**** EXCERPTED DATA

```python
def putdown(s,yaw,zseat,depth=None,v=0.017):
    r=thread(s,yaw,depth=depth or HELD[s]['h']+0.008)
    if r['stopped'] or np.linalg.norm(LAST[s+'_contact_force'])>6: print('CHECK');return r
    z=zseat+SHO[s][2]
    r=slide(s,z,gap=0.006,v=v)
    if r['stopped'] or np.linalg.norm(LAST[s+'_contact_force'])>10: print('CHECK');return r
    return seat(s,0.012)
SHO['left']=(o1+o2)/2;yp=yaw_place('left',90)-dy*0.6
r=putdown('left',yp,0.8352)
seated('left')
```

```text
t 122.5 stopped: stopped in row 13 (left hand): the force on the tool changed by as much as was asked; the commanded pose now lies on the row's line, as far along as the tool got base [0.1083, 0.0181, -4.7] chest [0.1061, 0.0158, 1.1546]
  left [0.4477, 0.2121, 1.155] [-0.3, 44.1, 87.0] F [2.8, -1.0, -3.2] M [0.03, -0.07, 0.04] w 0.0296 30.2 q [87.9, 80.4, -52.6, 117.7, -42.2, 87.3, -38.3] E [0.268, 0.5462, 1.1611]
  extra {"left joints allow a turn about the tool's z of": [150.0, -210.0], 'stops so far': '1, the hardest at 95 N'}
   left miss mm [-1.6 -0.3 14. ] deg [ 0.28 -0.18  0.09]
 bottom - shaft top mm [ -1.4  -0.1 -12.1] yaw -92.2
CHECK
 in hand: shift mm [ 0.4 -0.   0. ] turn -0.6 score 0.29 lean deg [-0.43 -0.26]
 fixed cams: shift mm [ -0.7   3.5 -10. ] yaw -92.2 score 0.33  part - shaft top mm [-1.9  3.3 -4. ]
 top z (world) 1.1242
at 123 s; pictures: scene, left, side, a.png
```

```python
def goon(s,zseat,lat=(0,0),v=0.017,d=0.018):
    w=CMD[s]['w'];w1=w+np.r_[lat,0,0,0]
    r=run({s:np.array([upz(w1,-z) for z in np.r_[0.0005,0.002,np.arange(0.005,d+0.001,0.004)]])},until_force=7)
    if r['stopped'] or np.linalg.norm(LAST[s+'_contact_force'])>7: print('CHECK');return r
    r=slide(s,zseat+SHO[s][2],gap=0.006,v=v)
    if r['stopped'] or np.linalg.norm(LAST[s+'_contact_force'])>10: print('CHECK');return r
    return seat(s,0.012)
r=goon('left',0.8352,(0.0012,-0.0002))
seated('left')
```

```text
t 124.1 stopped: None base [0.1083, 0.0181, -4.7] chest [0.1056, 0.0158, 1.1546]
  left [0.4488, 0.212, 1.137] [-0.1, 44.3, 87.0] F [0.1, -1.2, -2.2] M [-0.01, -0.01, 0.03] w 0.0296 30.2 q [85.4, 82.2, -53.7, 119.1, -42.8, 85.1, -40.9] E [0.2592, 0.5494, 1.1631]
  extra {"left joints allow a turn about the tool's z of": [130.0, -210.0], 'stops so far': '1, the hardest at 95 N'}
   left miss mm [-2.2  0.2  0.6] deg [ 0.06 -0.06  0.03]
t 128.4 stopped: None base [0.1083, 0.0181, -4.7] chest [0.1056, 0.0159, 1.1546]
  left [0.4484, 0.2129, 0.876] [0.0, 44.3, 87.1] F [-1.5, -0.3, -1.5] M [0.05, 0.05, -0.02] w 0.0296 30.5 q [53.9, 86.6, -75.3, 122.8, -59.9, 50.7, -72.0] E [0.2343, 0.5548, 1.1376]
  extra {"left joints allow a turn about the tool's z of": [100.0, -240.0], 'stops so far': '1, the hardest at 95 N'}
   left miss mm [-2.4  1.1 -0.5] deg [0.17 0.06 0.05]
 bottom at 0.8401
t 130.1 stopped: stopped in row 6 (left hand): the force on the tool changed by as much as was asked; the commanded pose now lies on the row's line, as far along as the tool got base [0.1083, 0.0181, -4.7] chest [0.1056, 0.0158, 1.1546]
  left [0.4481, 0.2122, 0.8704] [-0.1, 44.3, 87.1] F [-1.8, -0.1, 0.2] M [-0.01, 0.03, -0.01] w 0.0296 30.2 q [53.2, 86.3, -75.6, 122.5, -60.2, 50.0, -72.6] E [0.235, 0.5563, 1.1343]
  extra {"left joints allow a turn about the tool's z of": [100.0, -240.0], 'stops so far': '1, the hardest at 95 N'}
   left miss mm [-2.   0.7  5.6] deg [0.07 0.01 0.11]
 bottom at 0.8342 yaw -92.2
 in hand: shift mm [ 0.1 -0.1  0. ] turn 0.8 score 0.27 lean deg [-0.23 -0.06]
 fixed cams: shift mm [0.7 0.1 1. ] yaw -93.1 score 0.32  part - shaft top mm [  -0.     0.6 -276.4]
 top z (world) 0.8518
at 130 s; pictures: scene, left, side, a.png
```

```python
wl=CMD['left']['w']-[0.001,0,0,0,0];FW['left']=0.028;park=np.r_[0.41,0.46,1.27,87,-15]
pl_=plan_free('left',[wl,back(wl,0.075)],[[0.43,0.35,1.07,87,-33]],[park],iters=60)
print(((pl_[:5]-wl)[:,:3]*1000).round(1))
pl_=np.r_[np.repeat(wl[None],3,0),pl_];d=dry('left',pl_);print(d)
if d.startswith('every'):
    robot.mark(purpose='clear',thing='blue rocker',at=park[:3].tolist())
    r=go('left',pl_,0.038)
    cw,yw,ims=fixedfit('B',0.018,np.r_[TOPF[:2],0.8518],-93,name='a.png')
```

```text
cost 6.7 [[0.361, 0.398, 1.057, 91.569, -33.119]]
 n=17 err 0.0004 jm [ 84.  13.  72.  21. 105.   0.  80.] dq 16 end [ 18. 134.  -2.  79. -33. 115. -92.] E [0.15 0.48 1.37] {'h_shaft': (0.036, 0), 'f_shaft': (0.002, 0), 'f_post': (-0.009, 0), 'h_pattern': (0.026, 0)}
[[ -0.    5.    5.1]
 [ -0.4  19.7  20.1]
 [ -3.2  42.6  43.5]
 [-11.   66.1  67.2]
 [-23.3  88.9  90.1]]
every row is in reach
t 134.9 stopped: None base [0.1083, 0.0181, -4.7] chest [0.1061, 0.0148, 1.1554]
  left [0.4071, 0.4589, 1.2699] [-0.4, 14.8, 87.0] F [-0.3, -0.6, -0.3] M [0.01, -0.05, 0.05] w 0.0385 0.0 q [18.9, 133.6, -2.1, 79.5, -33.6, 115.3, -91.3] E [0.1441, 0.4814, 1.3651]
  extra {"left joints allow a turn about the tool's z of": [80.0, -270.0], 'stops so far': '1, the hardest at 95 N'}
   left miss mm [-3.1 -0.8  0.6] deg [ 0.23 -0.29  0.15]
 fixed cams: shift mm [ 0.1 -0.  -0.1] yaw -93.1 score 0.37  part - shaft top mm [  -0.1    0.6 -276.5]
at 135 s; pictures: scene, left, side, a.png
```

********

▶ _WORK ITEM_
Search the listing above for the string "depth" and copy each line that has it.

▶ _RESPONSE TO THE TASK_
def putdown(s,yaw,zseat,depth=None,v=0.017):
    r=thread(s,yaw,depth=depth or HELD[s]['h']+0.008)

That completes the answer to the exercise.